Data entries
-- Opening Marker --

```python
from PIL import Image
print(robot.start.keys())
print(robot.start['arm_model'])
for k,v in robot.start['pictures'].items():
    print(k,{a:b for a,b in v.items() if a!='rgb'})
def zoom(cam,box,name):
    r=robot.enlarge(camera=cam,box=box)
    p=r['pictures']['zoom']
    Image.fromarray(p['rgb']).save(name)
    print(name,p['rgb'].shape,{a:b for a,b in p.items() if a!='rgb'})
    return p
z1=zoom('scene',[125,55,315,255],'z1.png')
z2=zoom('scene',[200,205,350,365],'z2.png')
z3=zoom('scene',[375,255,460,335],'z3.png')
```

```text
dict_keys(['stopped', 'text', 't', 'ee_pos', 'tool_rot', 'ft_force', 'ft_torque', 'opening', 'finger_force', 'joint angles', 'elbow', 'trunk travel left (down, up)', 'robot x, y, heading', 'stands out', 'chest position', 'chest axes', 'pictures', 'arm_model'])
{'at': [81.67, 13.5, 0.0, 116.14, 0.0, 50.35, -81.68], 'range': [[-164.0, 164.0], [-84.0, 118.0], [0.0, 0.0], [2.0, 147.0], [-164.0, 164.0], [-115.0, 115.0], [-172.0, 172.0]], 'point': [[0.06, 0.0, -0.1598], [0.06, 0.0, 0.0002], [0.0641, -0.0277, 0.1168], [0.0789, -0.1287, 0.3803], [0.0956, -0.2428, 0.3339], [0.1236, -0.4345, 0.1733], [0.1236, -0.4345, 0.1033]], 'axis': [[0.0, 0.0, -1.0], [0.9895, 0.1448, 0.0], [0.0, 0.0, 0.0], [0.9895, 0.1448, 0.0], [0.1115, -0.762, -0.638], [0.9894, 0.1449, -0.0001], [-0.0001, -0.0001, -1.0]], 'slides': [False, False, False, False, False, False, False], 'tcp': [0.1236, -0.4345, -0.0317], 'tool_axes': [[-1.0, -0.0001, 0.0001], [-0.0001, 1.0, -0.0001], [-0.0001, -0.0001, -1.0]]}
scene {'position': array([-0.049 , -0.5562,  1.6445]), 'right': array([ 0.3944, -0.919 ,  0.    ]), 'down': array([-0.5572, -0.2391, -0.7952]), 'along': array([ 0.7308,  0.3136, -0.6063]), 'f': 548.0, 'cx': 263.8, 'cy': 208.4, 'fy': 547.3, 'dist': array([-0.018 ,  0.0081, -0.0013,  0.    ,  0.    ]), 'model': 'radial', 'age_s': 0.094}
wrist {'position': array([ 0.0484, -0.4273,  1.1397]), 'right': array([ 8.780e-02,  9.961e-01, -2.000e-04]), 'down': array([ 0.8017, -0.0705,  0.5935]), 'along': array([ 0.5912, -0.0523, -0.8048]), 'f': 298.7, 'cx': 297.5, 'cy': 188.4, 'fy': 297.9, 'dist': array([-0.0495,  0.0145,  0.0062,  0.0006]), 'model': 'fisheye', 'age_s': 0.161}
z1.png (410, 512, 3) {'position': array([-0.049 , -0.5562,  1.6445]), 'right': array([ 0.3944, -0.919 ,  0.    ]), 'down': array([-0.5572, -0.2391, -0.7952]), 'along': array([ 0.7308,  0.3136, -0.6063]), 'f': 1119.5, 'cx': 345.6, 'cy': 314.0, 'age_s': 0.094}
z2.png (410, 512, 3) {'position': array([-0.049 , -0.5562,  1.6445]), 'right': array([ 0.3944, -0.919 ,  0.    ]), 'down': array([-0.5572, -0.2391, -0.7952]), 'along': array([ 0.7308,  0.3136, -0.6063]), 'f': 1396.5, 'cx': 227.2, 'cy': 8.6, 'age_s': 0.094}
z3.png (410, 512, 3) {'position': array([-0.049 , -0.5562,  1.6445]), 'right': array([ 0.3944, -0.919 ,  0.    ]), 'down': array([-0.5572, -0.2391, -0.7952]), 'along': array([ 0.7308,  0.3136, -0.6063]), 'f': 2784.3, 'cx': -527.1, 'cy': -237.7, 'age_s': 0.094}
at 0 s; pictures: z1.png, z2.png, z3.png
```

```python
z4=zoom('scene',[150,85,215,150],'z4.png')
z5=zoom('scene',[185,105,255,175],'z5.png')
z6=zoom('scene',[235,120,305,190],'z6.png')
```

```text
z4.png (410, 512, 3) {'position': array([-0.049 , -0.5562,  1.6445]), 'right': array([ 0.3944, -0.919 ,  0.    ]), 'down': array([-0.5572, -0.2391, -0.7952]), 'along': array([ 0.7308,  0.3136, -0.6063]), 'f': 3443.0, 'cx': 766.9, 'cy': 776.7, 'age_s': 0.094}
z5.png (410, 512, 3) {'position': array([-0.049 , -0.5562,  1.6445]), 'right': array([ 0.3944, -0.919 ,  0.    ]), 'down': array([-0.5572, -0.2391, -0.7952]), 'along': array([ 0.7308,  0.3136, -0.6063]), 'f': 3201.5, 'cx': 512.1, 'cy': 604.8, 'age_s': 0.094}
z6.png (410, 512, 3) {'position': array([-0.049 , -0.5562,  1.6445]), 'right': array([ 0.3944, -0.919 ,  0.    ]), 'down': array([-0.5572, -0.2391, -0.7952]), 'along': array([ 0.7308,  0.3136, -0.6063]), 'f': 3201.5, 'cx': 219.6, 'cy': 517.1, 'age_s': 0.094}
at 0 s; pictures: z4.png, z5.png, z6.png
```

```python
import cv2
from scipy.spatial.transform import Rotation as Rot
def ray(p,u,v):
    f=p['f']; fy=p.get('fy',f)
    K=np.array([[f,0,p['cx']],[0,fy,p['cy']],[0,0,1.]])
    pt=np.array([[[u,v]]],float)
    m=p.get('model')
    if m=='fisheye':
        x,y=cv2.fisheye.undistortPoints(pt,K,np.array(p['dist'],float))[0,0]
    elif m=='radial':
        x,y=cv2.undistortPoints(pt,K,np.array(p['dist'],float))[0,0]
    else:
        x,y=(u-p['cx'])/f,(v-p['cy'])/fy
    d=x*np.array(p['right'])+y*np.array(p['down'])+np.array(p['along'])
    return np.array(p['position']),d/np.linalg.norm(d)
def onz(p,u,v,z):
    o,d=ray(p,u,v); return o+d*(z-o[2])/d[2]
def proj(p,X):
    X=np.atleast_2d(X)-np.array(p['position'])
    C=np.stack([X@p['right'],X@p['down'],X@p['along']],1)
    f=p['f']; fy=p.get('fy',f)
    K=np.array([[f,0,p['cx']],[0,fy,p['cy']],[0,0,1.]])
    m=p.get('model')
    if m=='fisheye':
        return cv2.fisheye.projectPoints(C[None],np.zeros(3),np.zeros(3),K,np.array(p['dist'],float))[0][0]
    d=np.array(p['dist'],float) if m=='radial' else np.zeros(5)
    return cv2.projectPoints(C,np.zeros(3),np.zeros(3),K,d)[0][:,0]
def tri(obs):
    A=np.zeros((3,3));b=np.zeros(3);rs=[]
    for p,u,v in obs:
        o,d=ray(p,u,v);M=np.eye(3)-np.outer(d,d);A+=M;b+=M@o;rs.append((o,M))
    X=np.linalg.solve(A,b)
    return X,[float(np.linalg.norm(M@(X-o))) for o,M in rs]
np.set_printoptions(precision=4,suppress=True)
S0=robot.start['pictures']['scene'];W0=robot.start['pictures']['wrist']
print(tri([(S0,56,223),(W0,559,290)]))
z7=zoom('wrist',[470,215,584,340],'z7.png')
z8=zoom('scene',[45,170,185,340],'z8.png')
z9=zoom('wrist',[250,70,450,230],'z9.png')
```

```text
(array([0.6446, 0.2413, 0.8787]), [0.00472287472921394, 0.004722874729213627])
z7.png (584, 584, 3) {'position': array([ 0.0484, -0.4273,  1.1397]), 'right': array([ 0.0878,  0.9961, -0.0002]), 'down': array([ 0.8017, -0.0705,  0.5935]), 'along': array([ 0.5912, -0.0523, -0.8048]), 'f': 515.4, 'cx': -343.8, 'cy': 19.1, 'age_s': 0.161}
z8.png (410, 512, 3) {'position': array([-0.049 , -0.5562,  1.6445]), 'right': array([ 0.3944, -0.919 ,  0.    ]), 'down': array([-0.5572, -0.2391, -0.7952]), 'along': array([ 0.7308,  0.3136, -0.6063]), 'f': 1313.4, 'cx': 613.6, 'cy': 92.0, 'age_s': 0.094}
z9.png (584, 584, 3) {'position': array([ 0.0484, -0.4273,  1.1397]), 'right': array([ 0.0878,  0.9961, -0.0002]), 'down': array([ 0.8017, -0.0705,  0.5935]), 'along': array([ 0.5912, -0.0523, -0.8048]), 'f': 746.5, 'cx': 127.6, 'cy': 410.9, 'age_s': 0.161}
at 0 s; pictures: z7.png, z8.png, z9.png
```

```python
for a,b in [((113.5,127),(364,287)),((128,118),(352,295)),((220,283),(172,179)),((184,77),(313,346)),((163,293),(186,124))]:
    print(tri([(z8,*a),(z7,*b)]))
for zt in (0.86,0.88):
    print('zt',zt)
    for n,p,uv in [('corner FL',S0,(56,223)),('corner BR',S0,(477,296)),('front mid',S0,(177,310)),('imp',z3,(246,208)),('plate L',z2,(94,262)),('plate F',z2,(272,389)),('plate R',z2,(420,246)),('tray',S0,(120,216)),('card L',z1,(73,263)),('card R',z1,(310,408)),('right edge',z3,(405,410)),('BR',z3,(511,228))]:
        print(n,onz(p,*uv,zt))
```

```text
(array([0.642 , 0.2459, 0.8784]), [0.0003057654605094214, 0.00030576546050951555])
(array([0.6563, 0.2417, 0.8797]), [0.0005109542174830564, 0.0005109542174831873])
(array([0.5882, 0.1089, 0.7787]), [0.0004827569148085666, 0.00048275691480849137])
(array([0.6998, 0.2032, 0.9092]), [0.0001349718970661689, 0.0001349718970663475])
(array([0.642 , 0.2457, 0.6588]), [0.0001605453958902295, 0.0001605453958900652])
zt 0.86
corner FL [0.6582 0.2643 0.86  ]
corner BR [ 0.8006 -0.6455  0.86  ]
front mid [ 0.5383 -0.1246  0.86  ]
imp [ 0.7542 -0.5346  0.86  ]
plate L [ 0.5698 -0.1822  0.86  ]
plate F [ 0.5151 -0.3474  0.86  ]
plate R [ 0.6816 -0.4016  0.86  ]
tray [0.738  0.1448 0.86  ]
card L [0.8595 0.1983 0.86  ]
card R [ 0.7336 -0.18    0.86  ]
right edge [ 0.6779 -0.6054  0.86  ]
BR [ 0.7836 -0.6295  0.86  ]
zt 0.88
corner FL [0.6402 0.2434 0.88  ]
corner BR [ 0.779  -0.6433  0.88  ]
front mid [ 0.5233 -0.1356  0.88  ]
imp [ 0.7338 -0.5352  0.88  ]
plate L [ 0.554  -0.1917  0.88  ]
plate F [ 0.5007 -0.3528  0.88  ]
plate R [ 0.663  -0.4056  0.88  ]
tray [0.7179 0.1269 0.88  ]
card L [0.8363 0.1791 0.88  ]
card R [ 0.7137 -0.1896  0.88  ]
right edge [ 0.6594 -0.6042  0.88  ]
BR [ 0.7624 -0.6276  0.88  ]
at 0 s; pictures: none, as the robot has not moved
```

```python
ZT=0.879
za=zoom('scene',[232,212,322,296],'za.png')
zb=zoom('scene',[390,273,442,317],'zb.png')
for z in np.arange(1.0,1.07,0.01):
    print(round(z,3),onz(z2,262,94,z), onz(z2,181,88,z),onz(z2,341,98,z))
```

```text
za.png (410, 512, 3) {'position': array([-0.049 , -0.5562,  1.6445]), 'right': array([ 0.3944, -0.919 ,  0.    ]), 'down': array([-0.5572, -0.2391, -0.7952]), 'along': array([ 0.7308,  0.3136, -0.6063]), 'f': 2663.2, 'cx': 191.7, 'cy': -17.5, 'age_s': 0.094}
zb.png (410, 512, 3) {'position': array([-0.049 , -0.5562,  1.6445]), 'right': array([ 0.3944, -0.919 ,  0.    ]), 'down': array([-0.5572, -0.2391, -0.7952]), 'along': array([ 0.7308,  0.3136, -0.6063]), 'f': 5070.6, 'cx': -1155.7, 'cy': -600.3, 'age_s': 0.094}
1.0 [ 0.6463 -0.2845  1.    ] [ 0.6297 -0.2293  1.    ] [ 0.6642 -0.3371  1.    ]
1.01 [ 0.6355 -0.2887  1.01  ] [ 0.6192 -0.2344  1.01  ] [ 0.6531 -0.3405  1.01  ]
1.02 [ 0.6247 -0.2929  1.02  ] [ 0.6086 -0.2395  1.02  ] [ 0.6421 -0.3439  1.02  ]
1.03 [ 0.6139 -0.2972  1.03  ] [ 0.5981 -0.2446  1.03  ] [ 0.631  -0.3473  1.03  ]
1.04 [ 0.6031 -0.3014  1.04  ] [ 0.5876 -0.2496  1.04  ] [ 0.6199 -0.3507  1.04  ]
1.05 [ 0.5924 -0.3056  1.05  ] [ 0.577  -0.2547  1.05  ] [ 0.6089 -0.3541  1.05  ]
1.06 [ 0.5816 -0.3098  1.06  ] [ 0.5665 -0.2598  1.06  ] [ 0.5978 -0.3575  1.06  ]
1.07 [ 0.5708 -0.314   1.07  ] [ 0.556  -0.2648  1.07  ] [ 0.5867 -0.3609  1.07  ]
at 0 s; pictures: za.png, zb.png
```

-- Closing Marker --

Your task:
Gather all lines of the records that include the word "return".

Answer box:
    return p
    return np.array(p['position']),d/np.linalg.norm(d)
    o,d=ray(p,u,v); return o+d*(z-o[2])/d[2]
        return cv2.fisheye.projectPoints(C[None],np.zeros(3),np.zeros(3),K,np.array(p['dist'],float))[0][0]
    return cv2.projectPoints(C,np.zeros(3),np.zeros(3),K,d)[0][:,0]
    return X,[float(np.linalg.norm(M@(X-o))) for o,M in rs]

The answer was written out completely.